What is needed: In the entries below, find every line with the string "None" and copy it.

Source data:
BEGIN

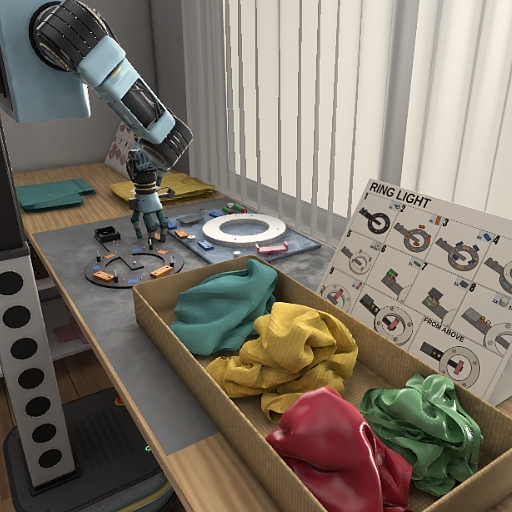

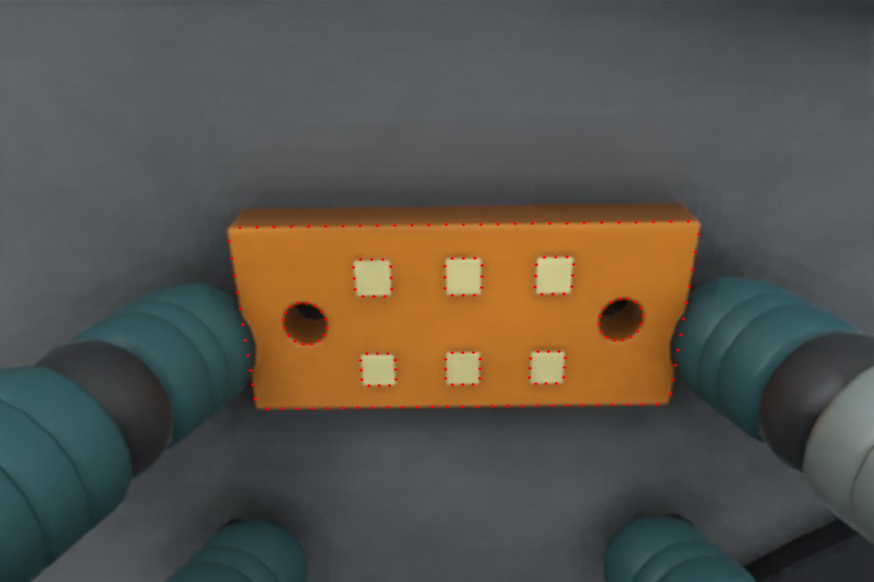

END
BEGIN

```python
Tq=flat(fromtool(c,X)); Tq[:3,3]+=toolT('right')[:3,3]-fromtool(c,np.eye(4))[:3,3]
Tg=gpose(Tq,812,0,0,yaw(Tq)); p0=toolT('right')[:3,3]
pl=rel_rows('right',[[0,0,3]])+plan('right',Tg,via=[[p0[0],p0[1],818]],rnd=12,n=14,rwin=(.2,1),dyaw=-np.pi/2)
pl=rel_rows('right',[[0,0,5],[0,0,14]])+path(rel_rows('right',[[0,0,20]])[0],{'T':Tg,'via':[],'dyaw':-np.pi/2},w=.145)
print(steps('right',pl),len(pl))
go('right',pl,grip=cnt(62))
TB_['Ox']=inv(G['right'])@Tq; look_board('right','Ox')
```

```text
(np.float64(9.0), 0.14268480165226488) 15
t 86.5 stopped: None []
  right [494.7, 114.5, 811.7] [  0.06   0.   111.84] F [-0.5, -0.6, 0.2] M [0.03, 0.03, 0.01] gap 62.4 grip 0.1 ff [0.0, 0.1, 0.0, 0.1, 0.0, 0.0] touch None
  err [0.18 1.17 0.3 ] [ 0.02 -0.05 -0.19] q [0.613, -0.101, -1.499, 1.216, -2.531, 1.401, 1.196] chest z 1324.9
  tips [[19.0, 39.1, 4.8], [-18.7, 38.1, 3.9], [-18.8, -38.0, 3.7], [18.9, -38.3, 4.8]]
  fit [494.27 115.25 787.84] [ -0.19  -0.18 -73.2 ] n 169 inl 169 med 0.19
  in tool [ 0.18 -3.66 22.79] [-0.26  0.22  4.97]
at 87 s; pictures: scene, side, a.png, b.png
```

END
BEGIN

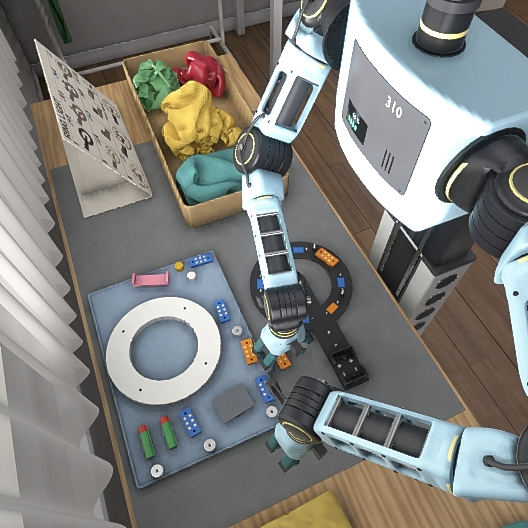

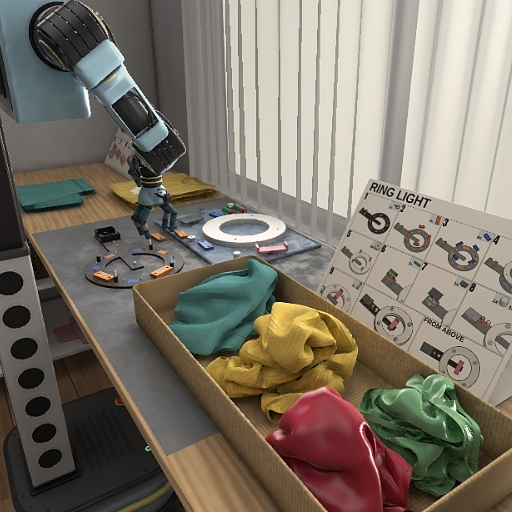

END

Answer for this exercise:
t 86.5 stopped: None []
  right [494.7, 114.5, 811.7] [  0.06   0.   111.84] F [-0.5, -0.6, 0.2] M [0.03, 0.03, 0.01] gap 62.4 grip 0.1 ff [0.0, 0.1, 0.0, 0.1, 0.0, 0.0] touch None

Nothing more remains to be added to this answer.